Chang Liu, a professor of electrical and computer engineering, led the team that developed a "smart brick" that could monitor a building’s health and save lives.

A "smart brick" developed by scientists at the University of Illinois at Urbana-Champaign could monitor a building’s health and save lives.

"This innovation could change the face of the construction industry," said Chang Liu, a professor of electrical and computer engineering at Illinois. "We are living with more and more smart electronics all around us, but we still live and work in fairly dumb buildings. By making our buildings smarter, we can improve both our comfort and safety."

In work performed through the university’s Center for Nanoscale Science and Technology, Liu and graduate student Jon Engel have combined sensor fusion, signal processing, wireless technology and basic construction material into a multi-modal sensor package that can report building conditions to a remote operator.

The prototype has a thermistor, two-axis accelerometer, multiplexer, transmitter, antenna and battery hidden inside a brick. Built into a wall, the brick could monitor a building’s temperature, vibration and movement. Such information could be vital to firefighters battling a blazing skyscraper, or to rescue workers ascertaining the soundness of an earthquake-damaged structure.

"Our proof-of-concept brick is just one example of where you can have the sensor, signal processor, wireless communication link and battery packaged in one compact unit," Liu said. "You also could embed the sensor circuitry in concrete blocks, laminated beams, structural steel and many other building materials."

To extend battery life, the brick could transmit building conditions at regular intervals, instead of operating continuously, Liu said. The battery could also be charged through the brick by an inductive coil, similar to those used in electric toothbrushes and certain artificial heart pumps.

The researchers are currently using off-the-shelf components in their smart bricks, so there is "lots of room for making the sensor package smaller," Engel said. "Ultimately, we would like to fit everything onto one chip, and then put that chip on a piece of plastic, instead of silicon, to make it more robust."

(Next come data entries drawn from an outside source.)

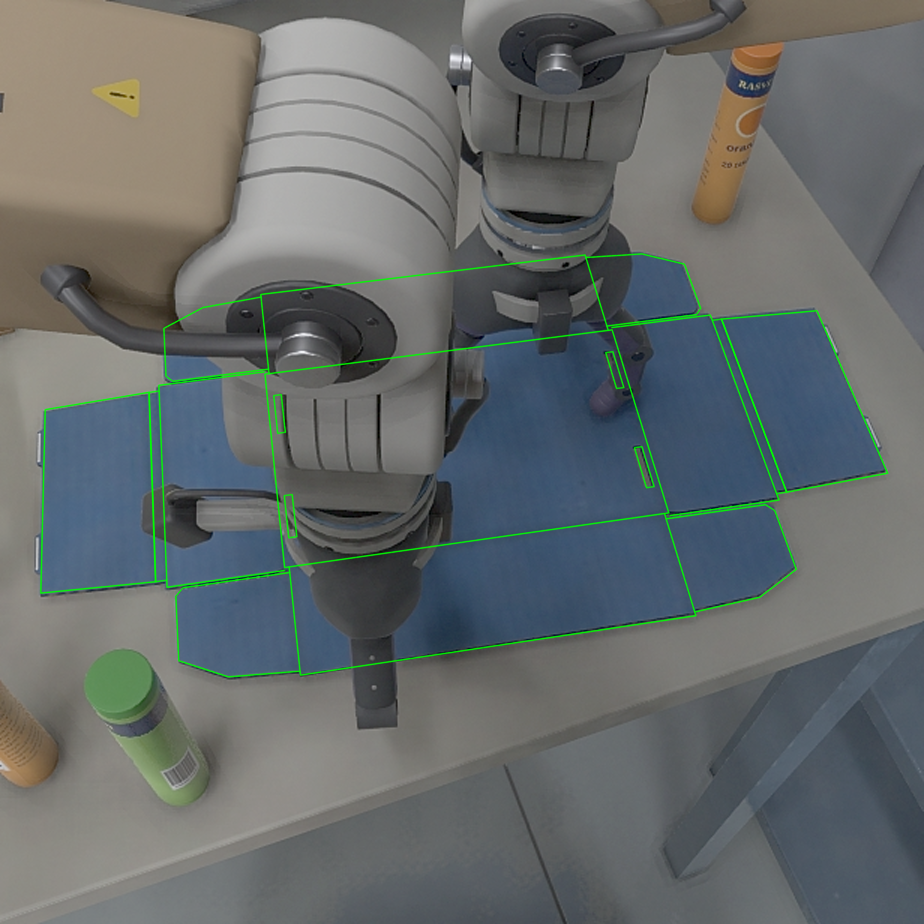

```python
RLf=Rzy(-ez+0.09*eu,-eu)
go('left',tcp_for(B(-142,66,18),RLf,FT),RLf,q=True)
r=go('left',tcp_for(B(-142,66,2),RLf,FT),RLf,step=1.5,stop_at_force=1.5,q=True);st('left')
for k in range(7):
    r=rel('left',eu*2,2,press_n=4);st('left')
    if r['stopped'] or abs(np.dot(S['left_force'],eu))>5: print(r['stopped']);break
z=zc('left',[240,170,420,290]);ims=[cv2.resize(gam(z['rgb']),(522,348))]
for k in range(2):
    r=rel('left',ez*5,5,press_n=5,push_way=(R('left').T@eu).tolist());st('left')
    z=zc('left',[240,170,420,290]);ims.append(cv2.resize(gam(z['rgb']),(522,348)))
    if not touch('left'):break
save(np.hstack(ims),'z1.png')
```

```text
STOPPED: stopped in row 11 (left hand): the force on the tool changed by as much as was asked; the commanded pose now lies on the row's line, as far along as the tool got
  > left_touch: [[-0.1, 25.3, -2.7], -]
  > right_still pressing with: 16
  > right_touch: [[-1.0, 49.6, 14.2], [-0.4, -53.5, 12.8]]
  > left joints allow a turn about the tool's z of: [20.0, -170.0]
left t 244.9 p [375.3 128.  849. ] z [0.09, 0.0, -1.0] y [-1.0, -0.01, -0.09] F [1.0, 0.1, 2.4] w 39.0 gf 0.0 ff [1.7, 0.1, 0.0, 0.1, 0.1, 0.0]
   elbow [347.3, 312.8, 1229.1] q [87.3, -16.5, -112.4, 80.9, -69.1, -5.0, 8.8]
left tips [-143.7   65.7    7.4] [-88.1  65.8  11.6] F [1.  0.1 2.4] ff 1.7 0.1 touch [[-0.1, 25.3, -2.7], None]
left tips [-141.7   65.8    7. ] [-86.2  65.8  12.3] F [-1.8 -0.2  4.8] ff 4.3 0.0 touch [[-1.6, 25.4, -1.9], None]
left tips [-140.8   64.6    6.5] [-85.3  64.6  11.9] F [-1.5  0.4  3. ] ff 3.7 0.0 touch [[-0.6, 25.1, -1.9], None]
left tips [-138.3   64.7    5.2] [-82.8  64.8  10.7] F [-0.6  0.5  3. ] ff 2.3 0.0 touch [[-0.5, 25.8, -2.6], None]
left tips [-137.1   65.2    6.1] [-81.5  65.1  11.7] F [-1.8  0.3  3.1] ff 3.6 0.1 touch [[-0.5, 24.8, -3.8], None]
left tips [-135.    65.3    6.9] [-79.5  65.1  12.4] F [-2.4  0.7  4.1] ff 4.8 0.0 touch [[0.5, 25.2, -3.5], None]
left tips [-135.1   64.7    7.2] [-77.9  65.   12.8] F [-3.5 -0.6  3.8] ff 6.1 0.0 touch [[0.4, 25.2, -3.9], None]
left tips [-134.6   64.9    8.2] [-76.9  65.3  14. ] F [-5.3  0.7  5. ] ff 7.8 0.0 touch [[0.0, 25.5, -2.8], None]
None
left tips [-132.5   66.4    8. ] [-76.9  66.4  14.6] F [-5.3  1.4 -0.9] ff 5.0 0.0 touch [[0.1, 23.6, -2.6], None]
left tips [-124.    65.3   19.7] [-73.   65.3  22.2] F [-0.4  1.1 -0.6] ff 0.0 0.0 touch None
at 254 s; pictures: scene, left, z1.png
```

Silicon is a rigid, brittle material, which can easily crack or break. "Sensor packages built on flexible substrates would not only be more resilient," Engel said, "they would offer additional versatility. For example, you could wrap a flexible sensor around the iron reinforcing bars that strengthen concrete and then monitor the strain."

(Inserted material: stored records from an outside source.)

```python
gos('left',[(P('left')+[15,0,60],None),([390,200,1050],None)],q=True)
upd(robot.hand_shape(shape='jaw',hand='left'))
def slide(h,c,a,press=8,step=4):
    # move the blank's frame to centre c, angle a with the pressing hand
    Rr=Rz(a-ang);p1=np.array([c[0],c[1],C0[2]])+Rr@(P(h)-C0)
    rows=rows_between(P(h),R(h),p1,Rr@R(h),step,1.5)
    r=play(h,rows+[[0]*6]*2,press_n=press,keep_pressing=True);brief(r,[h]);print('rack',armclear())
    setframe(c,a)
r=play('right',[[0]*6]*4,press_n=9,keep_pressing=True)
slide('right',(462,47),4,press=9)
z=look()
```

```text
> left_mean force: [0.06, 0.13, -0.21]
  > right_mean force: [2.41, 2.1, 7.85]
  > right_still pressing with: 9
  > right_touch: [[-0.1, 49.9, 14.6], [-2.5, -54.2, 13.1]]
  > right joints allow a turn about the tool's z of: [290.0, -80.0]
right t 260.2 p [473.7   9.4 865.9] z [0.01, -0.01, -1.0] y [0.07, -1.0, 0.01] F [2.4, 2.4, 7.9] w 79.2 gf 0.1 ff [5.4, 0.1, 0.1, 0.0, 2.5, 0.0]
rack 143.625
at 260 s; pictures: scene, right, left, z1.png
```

Liu and Engel have already crafted such sensors by depositing metal films on flexible polymer substrates. Dubbed "smart skin" by its inventors, the sensor material can be wrapped around any surface of interest, such as a robotic finger. "While a typical tactile sensor can only measure surface roughness, our sensor material can determine roughness, hardness, temperature and conductivity," Liu said. "The combined input gives you a much better idea of the type of material being touched."

The researchers’ smart skin is fabricated at the university’s Micro and Nanotechnology Laboratory. Although the skin is not yet wireless, Engel is working on the analog-to-digital conversion process to utilize existing wireless technology.

The smart bricks, however, are fully wireless. In addition to keeping tabs on a building’s health, applications include monitoring nurseries, daycares and senior homes, and creating interactive "smart toys" that respond to the touch of a child.

"In a smart doll, for example, sensor capability would distinguish between caressing and slapping, allowing the doll to react accordingly," Liu said. "In the gaming industry, wireless sensors attached to a person’s arms and legs could replace the conventional joystick and allow a ’couch potato’ to get some physical exercise while playing video games such as basketball or tennis. The opportunities seem endless."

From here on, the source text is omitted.